Randy Beardy

No. 65
- Position: Offensive guard

Personal information
- Born: April 12, 1994 (age 32)
- Listed height: 6 ft 7 in (2.01 m)
- Listed weight: 290 lb (132 kg)

Career information
- High school: Northern (Sarnia, Ontario)
- University: Windsor (2012–2016)
- CFL draft: 2016: 5th round, 43rd overall pick

Career history
- 2016: Ottawa Redblacks

Awards and highlights
- Grey Cup champion (2016); OUA second-team all-star (2016);

= Randy Beardy =

Canadian football player and coach (born 1994)

Randy Beardy (born April 12, 1994) is a Canadian former professional football offensive guard who played for the Ottawa Redblacks of the Canadian Football League (CFL). He played CIS football at Windsor.

==Playing career==
Beardy played high school football at Northern Collegiate Institute and Vocational School in Sarnia, Ontario. He first played CIS football for the Windsor Lancers from 2012 to 2015. He played in eight games in 2012, five games in 2013, six games in 2014, and eight games in 2015. Beardy was invited to the East-West Bowl in 2015.

Beardy was selected by the Ottawa Redblacks of the Canadian Football League (CFL) in the fifth round, with the 43rd overall pick, of the 2016 CFL draft. However, he was cut before the start of the season and returned to Windsor for a fifth season of CIS football.

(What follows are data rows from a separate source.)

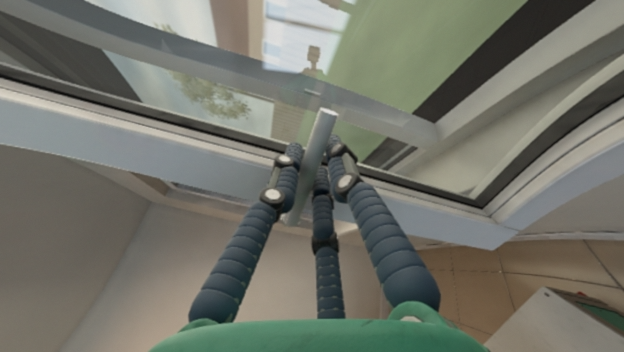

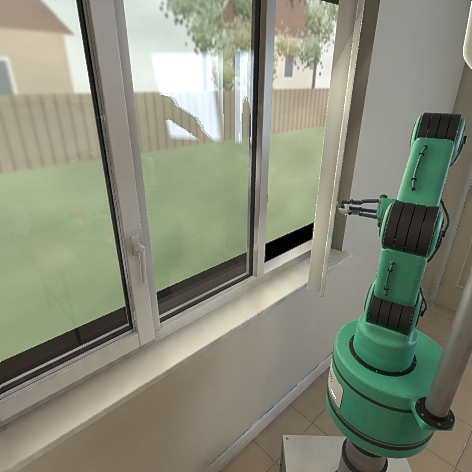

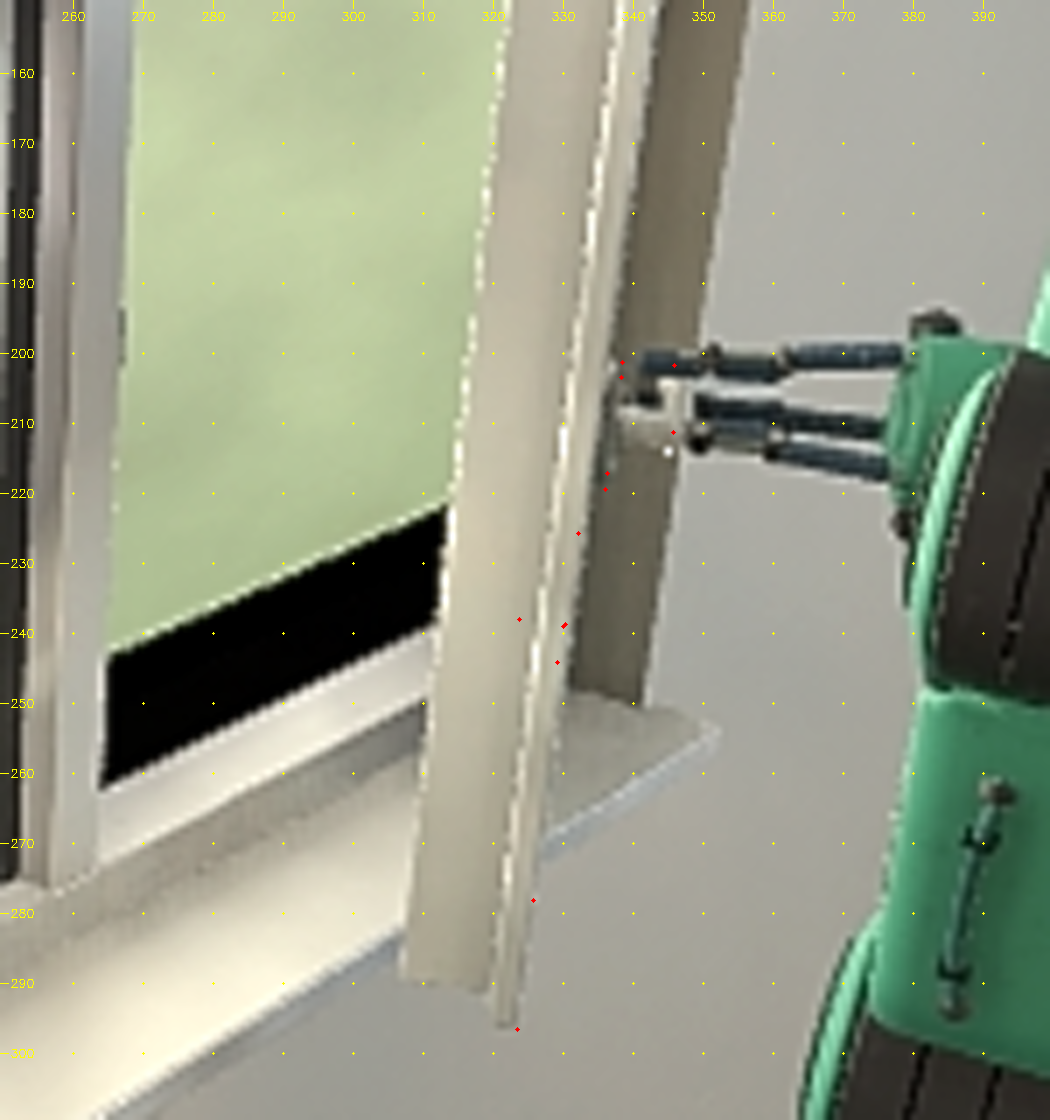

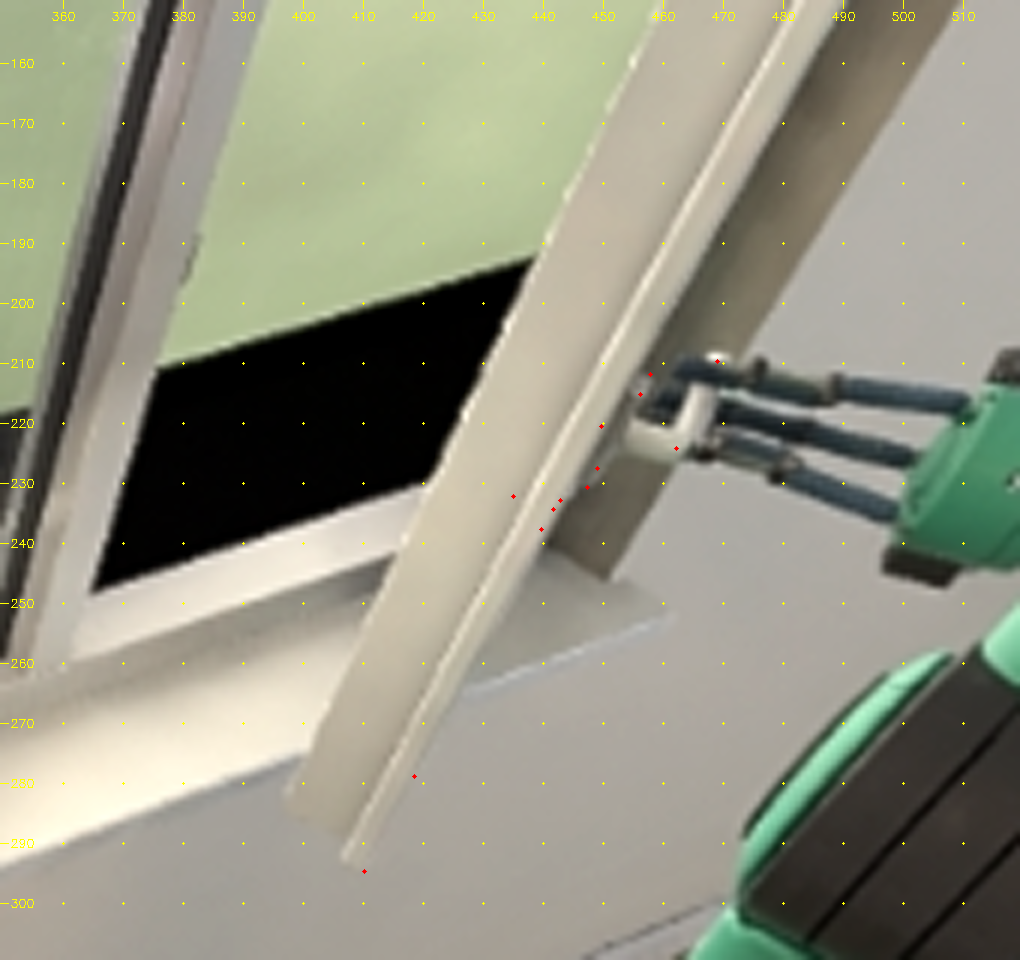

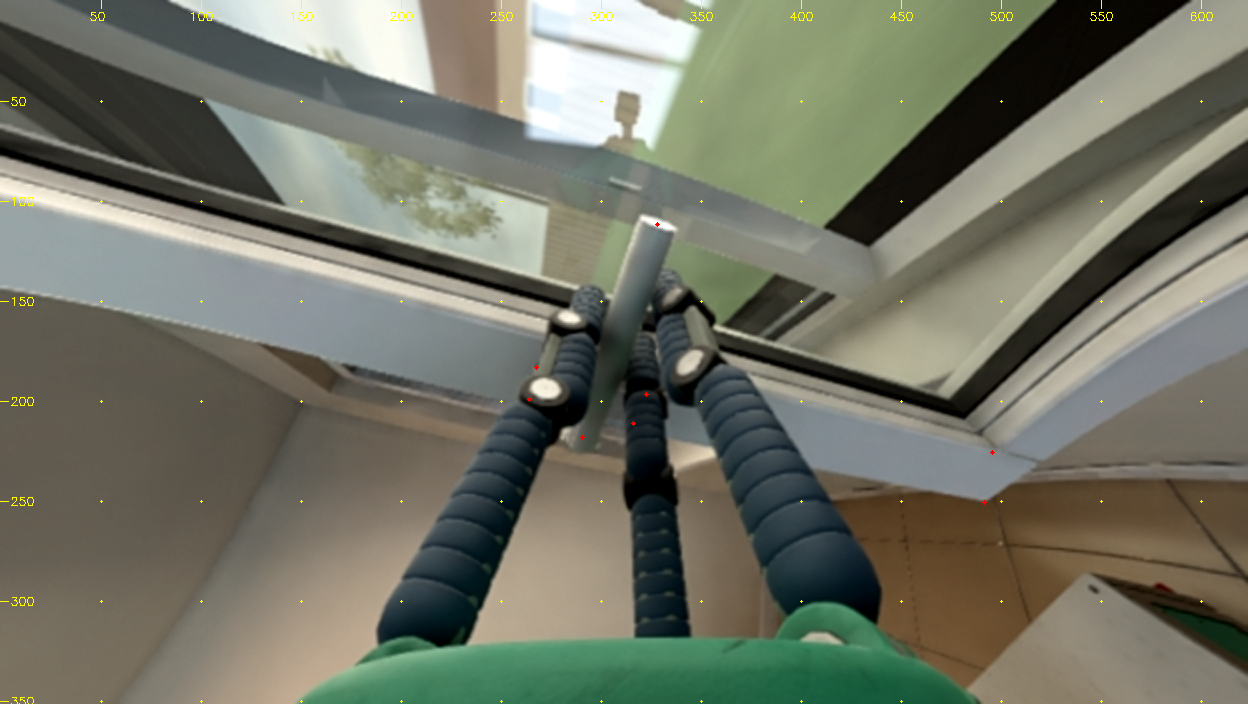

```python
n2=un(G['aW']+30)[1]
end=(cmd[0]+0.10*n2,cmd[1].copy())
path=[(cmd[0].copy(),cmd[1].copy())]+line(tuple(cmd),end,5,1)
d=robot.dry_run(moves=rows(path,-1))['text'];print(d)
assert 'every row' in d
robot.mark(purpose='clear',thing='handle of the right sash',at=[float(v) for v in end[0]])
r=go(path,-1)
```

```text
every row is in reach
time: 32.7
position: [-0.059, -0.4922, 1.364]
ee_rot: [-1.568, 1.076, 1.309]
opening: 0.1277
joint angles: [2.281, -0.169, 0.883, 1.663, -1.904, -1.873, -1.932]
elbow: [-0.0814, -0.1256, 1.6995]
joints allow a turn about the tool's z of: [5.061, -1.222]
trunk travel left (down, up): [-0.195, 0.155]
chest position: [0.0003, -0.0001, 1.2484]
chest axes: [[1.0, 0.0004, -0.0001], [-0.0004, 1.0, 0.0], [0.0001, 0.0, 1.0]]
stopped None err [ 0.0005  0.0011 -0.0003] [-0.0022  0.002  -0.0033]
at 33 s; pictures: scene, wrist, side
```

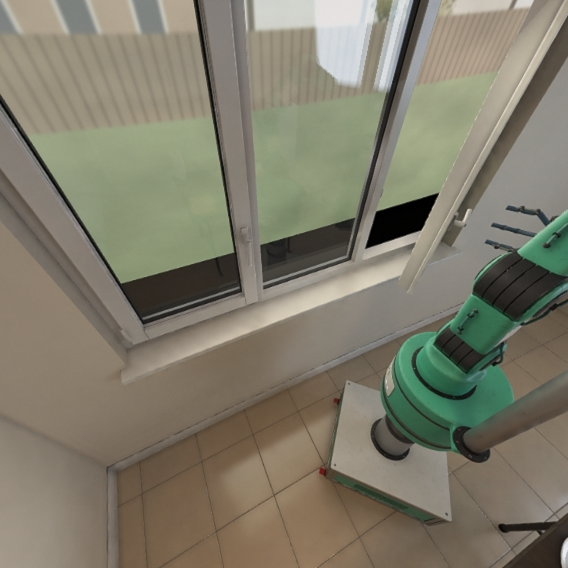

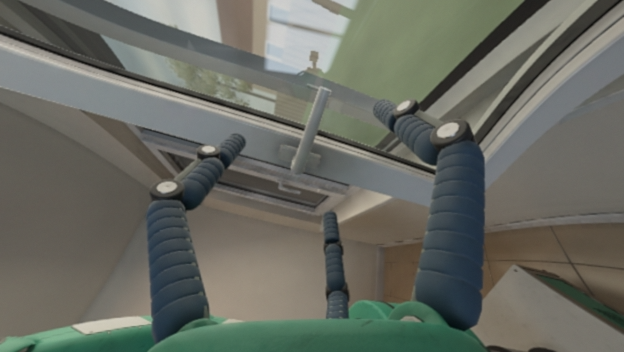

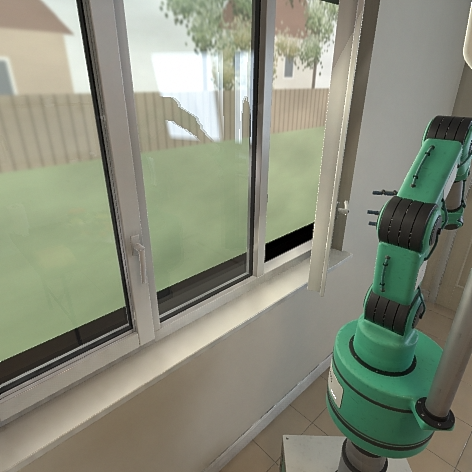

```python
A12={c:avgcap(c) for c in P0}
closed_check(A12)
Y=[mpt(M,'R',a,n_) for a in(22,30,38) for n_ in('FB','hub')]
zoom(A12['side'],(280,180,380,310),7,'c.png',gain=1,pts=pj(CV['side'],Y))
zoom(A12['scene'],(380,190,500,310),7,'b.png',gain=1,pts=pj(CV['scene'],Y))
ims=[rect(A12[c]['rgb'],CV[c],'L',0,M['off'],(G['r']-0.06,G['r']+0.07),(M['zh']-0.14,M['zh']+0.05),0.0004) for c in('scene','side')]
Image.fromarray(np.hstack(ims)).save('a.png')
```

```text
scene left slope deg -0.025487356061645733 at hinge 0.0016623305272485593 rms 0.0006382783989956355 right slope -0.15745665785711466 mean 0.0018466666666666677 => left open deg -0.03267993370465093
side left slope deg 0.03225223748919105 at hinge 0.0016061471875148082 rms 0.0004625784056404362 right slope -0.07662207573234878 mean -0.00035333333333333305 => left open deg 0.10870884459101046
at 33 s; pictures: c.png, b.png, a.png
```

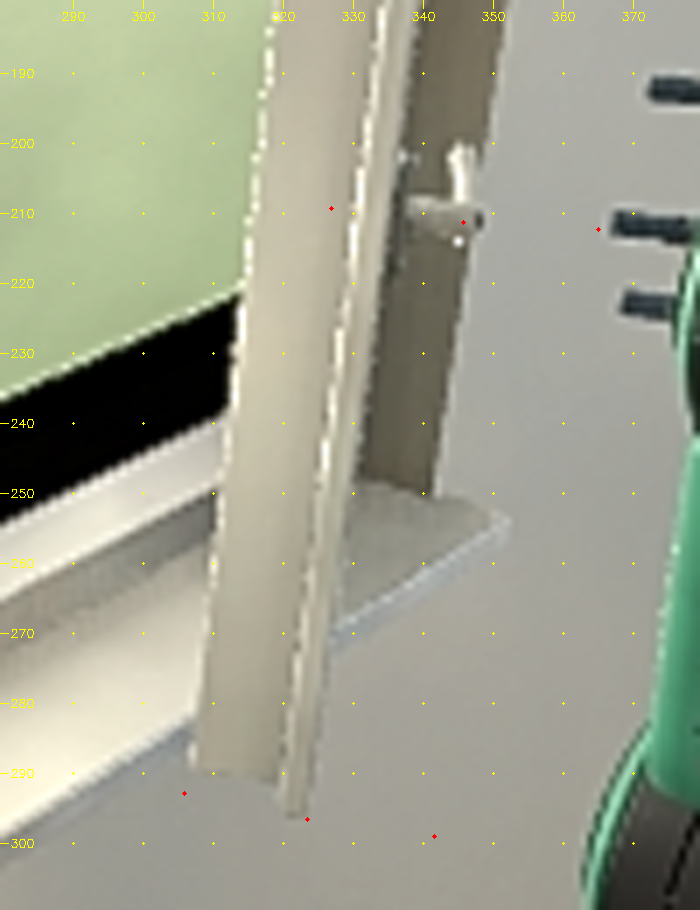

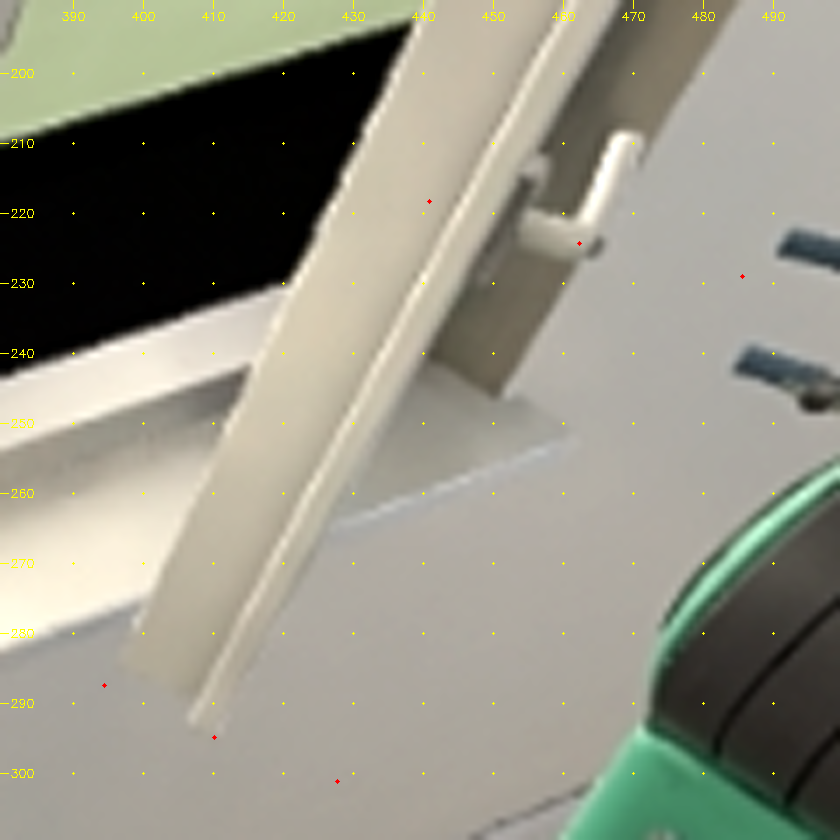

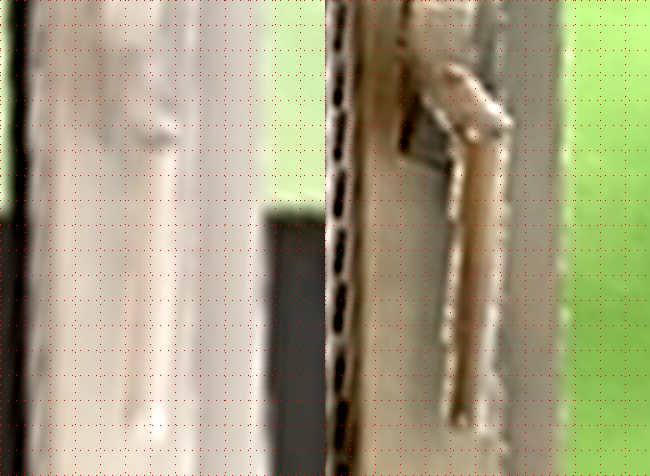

Beardy played in seven games during his final season at Windsor and was named an OUA second-team all-star. He then returned to the Redblacks and dressed in one game for the team during the 2016 CFL season. On November 27, 2016, the Redblacks won the 104th Grey Cup against the Calgary Stampeders. He was released on June 18, 2017.

==Coaching career==
Beardy later returned to Windsor as an offensive line coach.